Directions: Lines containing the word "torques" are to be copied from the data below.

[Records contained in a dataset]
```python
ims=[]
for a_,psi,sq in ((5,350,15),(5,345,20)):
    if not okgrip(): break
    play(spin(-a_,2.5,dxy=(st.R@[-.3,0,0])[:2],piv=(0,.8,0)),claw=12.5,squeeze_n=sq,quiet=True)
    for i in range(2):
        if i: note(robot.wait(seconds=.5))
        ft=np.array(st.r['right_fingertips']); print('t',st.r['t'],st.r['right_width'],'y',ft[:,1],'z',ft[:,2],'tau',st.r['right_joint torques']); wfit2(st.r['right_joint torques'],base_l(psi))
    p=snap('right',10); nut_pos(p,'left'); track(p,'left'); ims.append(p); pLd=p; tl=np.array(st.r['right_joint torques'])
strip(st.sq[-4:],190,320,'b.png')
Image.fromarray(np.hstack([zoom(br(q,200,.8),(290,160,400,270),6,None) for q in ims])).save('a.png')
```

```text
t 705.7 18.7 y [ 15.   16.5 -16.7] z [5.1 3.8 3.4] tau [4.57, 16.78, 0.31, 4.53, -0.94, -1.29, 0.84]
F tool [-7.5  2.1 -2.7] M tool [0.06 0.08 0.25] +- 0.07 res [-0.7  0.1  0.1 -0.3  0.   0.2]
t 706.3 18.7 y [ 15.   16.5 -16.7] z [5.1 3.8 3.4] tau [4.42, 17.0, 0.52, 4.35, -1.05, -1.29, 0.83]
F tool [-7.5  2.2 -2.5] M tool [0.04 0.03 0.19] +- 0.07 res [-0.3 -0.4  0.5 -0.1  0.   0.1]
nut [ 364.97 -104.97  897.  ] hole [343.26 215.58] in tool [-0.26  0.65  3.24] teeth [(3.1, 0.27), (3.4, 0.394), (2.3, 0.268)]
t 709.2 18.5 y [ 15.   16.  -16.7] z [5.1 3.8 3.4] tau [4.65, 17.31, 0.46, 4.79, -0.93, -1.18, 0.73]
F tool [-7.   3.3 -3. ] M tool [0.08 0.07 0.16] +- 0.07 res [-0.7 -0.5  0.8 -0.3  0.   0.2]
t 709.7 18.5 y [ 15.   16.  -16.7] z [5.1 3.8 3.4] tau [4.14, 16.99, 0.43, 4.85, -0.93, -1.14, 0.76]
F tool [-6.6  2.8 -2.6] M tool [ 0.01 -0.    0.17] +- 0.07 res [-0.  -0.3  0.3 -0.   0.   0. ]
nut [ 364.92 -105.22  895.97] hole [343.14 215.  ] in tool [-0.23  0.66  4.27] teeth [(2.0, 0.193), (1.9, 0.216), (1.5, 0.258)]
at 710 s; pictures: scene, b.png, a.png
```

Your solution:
        ft=np.array(st.r['right_fingertips']); print('t',st.r['t'],st.r['right_width'],'y',ft[:,1],'z',ft[:,2],'tau',st.r['right_joint torques']); wfit2(st.r['right_joint torques'],base_l(psi))
    p=snap('right',10); nut_pos(p,'left'); track(p,'left'); ims.append(p); pLd=p; tl=np.array(st.r['right_joint torques'])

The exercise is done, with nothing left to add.